Responding to Cruz’s comment that he did not trust the GOP to be an arbiter in the debt debate. Scarborough predicted Cruz’s “self-righteous” demeanor would be his ultimate undoing as a member of the U.S. Senate.

“It’s going to be a hell of a lot of fun when Ted Cruz is standing in line in the cloak room to get hot dogs,” Scarborough said. “This is a guy that has obviously decided he is going to be a lone wolf and you can be a lone wolf … Anyway, Mike Allen, this guy has obviously got no interest in working with any of his colleagues. He’s certainly… The people of Texas are going to find out in a very rude way that pissing off 97 senators, basically saying you’re the — I mean this guy is more self-righteous in politics than Jim and Tammy Faye Bakker were in religion — this is going to blow up in his face. We all know it. But somebody apparently hasn’t told Ted Cruz that he wasn’t the first person ever elected to the United States Senate.

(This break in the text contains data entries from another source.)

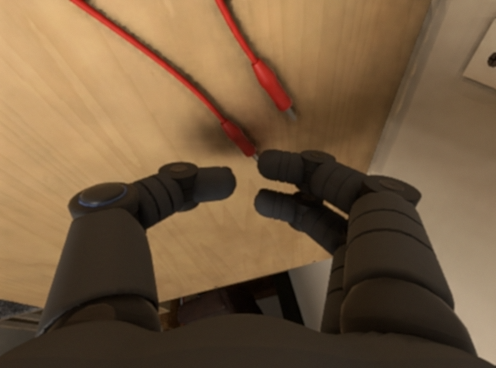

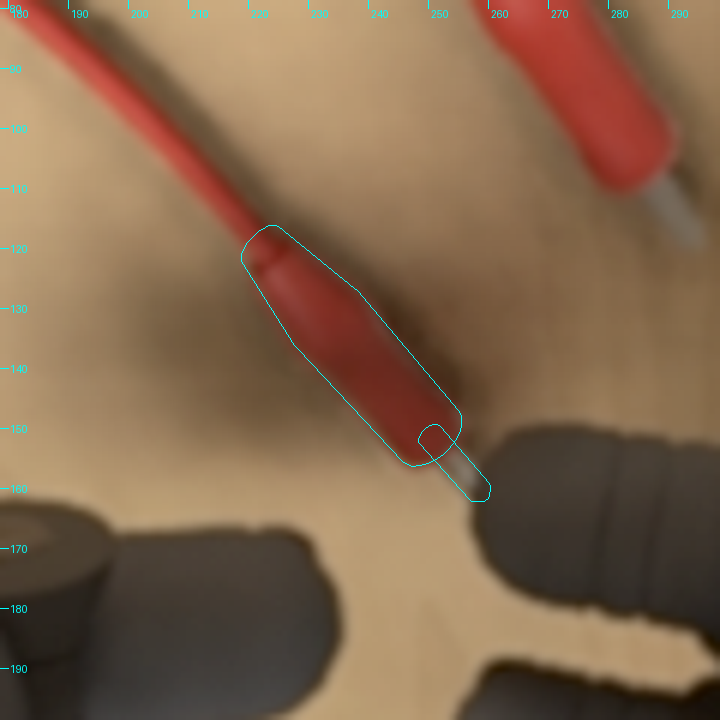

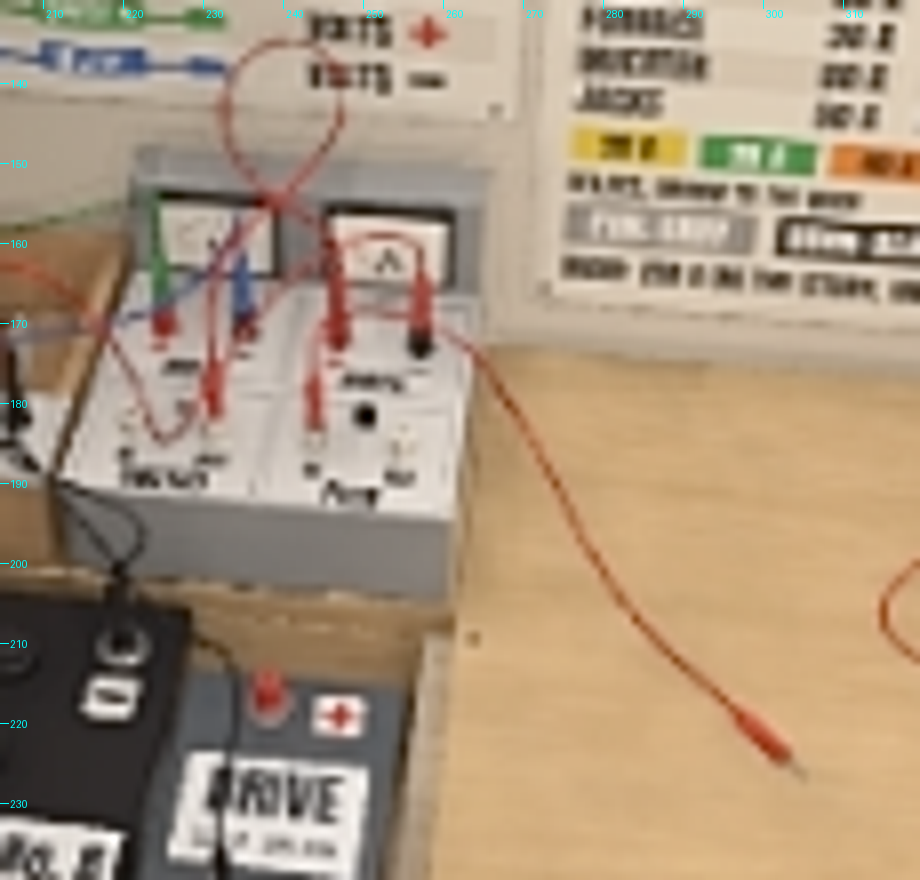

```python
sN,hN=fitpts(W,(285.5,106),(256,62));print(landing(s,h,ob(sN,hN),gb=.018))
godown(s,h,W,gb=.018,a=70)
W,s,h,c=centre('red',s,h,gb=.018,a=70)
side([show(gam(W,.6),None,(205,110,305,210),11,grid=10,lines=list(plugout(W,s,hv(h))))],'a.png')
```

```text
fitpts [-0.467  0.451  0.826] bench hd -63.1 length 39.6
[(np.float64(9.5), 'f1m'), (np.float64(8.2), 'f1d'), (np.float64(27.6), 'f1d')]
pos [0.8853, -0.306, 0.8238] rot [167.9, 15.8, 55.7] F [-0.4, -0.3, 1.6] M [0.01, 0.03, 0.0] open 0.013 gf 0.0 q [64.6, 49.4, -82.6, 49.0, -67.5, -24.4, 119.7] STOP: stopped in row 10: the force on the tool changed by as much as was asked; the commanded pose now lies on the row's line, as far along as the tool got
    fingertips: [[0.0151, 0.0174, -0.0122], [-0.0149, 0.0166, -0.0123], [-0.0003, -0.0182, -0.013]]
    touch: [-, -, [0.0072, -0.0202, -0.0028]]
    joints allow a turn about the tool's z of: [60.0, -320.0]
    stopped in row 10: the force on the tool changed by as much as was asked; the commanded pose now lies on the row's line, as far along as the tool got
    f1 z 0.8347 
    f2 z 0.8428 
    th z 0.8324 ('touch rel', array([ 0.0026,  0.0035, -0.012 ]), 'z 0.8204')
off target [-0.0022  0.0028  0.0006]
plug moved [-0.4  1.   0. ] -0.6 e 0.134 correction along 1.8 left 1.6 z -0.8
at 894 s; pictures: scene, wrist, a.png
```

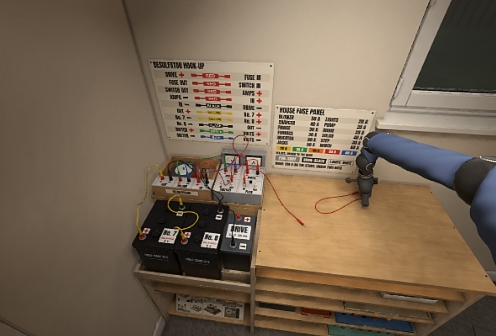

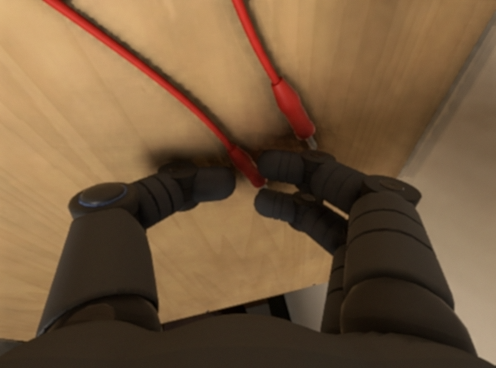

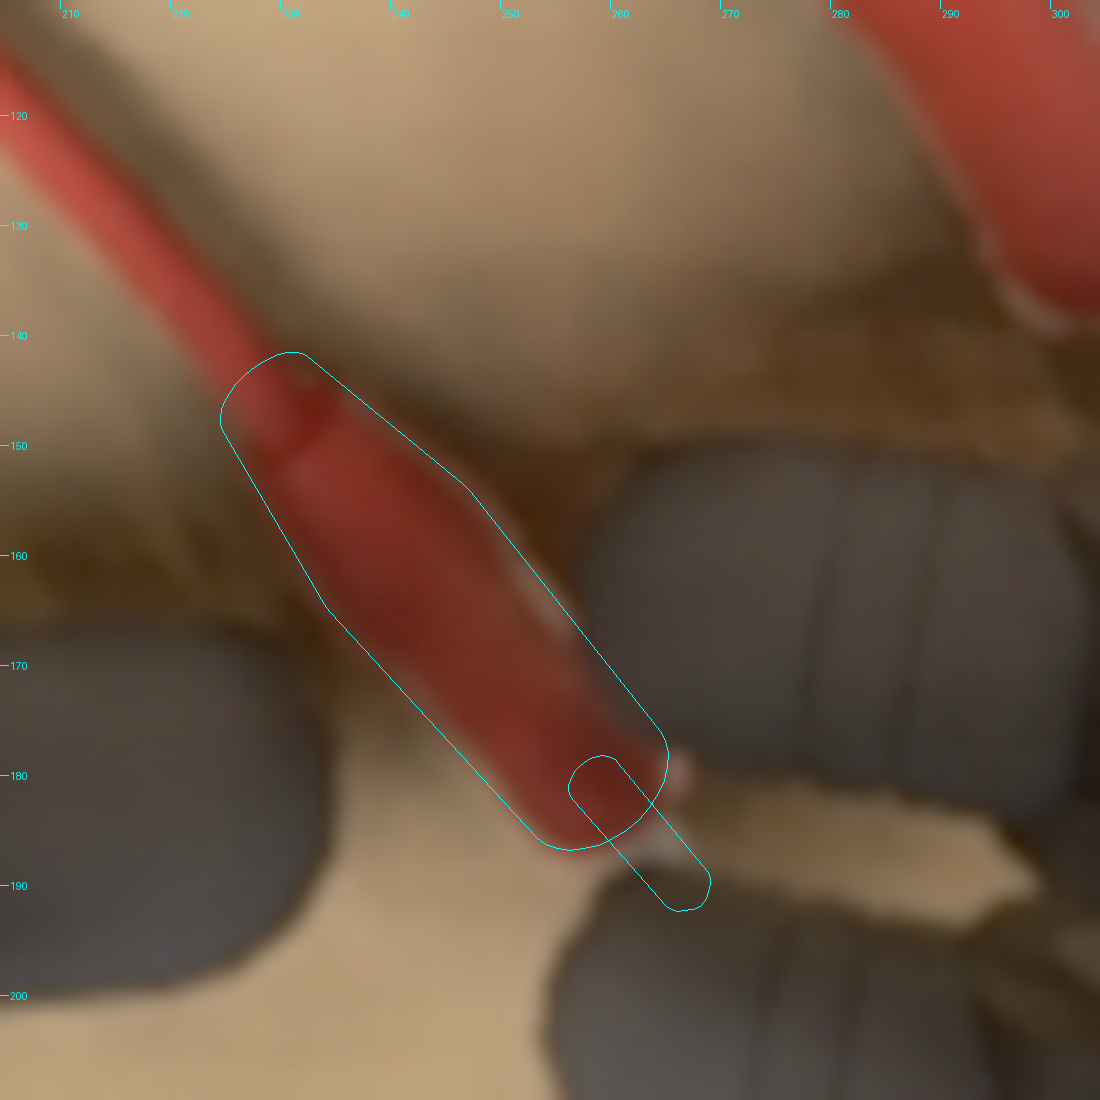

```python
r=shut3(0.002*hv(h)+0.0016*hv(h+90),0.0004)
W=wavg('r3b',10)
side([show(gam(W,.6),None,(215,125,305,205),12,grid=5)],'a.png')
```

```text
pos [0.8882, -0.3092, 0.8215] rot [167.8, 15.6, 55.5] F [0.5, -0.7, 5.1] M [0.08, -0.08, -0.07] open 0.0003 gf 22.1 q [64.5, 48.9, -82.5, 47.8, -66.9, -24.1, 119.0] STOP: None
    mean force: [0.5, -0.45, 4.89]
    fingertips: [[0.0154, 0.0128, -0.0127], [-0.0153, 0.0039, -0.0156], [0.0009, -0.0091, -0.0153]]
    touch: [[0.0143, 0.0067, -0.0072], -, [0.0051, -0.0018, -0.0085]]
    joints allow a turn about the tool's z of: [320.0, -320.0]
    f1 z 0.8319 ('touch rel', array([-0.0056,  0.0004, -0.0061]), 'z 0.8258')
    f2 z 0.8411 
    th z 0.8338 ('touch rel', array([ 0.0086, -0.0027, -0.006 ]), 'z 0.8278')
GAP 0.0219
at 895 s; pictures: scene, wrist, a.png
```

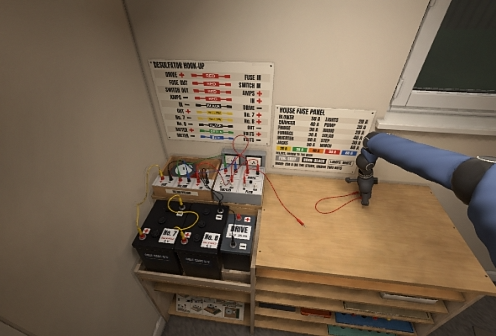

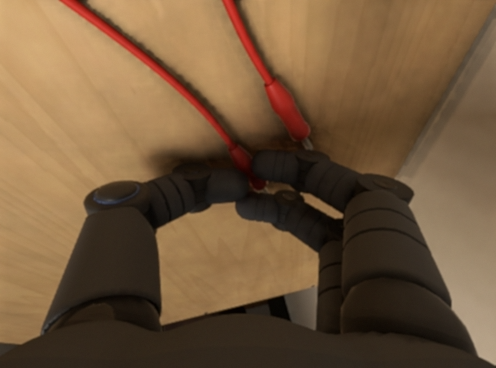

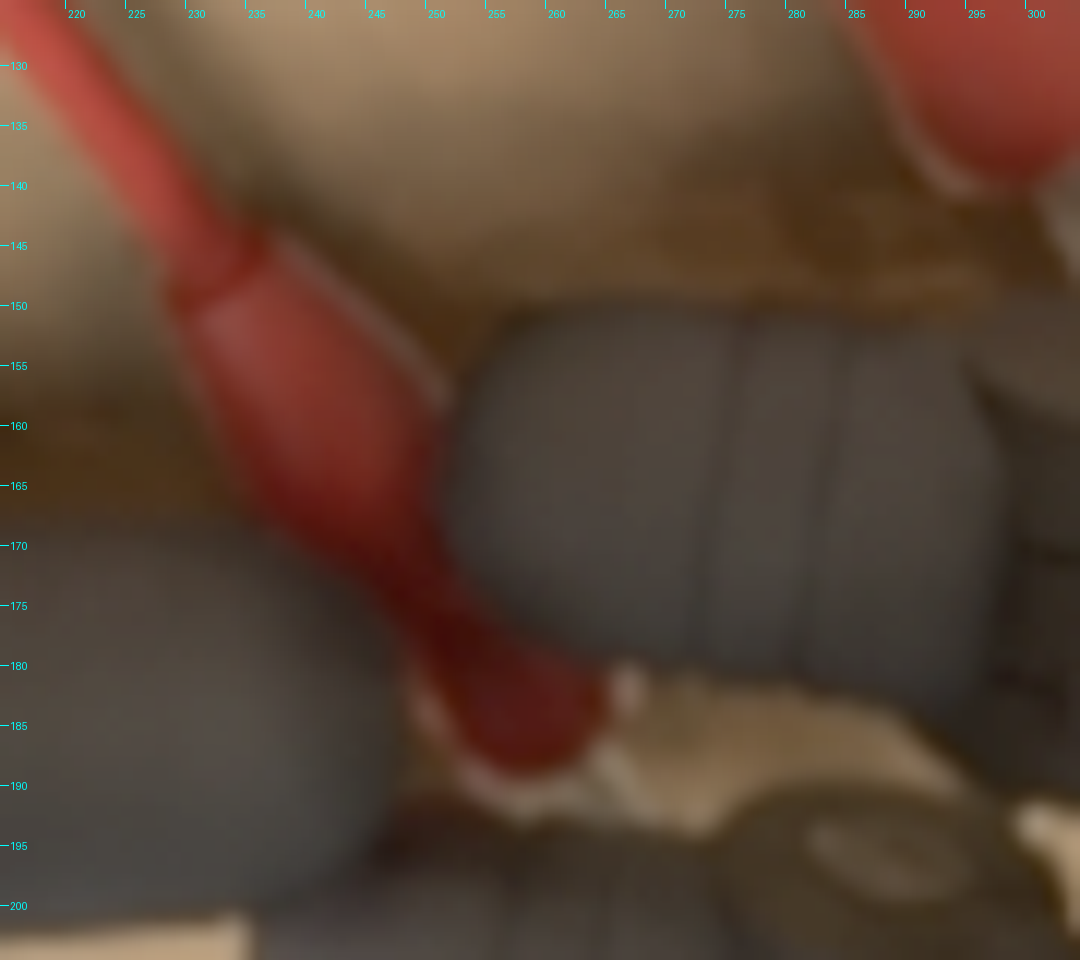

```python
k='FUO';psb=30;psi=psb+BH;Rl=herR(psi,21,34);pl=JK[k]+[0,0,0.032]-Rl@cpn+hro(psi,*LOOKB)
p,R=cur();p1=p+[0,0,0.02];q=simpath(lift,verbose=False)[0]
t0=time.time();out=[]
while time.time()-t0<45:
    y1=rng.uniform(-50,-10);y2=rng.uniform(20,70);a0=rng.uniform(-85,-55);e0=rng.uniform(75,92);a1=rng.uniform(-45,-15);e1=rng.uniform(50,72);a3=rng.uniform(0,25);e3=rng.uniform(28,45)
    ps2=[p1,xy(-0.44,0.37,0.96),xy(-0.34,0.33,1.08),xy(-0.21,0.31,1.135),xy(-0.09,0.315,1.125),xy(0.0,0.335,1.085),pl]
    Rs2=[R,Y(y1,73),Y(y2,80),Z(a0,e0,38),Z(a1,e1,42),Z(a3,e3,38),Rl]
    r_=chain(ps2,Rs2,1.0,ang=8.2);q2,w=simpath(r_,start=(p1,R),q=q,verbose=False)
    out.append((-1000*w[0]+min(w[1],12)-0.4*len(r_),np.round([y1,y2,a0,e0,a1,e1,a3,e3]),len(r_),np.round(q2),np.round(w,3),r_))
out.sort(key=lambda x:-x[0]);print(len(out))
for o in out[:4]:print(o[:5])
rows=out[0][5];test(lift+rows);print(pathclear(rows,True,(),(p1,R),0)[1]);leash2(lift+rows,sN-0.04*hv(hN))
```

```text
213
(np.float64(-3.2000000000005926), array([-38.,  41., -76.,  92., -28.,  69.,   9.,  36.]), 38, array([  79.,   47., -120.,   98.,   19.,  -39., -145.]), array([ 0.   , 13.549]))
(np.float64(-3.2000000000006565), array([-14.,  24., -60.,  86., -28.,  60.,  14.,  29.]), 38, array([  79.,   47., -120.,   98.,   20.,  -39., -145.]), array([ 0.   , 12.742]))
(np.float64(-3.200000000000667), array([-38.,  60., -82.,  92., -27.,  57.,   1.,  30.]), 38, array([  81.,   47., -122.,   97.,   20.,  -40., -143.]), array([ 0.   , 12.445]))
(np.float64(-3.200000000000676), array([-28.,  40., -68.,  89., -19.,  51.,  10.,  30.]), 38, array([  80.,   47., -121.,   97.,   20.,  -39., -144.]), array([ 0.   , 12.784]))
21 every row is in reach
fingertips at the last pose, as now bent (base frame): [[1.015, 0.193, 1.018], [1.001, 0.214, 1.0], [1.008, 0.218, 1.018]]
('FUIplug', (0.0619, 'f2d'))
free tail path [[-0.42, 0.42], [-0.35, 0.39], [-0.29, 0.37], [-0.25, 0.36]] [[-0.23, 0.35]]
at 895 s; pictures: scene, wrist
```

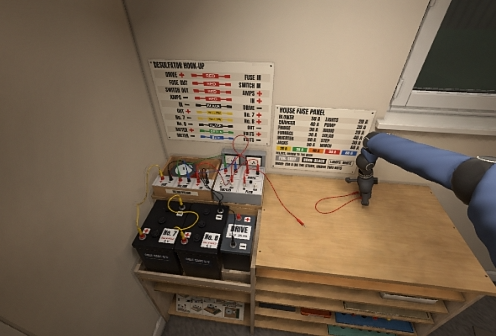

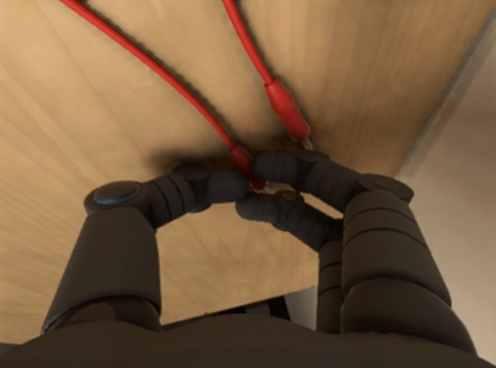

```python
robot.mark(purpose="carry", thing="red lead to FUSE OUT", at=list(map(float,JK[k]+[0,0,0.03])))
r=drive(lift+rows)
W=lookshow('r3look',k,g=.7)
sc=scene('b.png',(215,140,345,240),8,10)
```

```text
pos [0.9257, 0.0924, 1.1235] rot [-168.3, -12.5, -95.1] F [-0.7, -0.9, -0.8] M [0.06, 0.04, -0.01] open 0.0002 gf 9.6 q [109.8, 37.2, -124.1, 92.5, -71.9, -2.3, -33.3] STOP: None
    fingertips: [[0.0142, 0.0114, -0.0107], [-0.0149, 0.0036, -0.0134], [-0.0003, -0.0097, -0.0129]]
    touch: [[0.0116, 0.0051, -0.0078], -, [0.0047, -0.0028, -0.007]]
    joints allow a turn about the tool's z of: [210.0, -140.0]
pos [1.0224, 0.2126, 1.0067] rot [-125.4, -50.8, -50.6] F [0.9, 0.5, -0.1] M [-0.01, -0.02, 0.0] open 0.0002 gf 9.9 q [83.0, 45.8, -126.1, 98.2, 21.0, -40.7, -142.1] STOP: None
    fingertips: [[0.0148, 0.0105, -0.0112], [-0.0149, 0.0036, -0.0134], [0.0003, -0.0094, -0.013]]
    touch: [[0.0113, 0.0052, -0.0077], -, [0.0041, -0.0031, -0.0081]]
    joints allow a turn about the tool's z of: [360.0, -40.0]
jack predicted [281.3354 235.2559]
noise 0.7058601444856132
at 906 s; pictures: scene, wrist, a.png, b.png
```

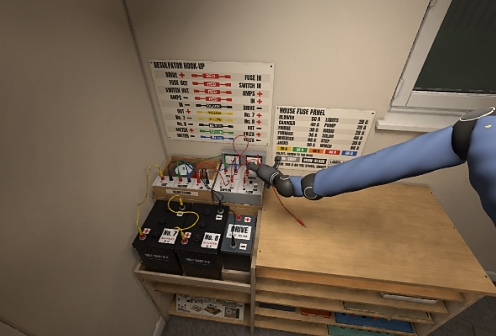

I can’t believe this will do anything but devastate his effectiveness and hurt the great people in Texas in the long run.”

In typical Scarborough fashion, the former Florida congressman reflected back on his time in the U.S. House of Representatives to explain where Cruz is going wrong.

“It’s very clear — when you go in there are two doors and only two doors. There’s the insider door and there is the outsider door. And when you go in, you can decide to be part of the establishment, you can decide to be part of the leadership, you can decide to be the ones that go to all of the fundraisers, that raise all of the money and do the dirty work for the leaders. If you go in there, you’ve got to go in there 100 percent or you’re an outsider, which obviously Ted Cruz has done.”

“And you’ve got to be an outsider. Listen — yeah, Dick Armey, when I was in Congress, he didn’t like me. John Boehner didn’t like me, Newt Gingrich,” he continued. “The leadership didn’t like me because I decided I would be an outsider. I was going to vote the way I wanted to vote. I was going to go after them hard when they spent too much money. But, at the same time, I was quietly making relationships with basically everybody else in the House. So people in my district didn’t get punished for my conservative activism. That’s not happening here and that’s why I think at the end of the day the big losers are going to be the great people in the state of Texas because Ted Cruz has gone to Texas as a political branding device instead of being a leader to help people in that huge important great state.”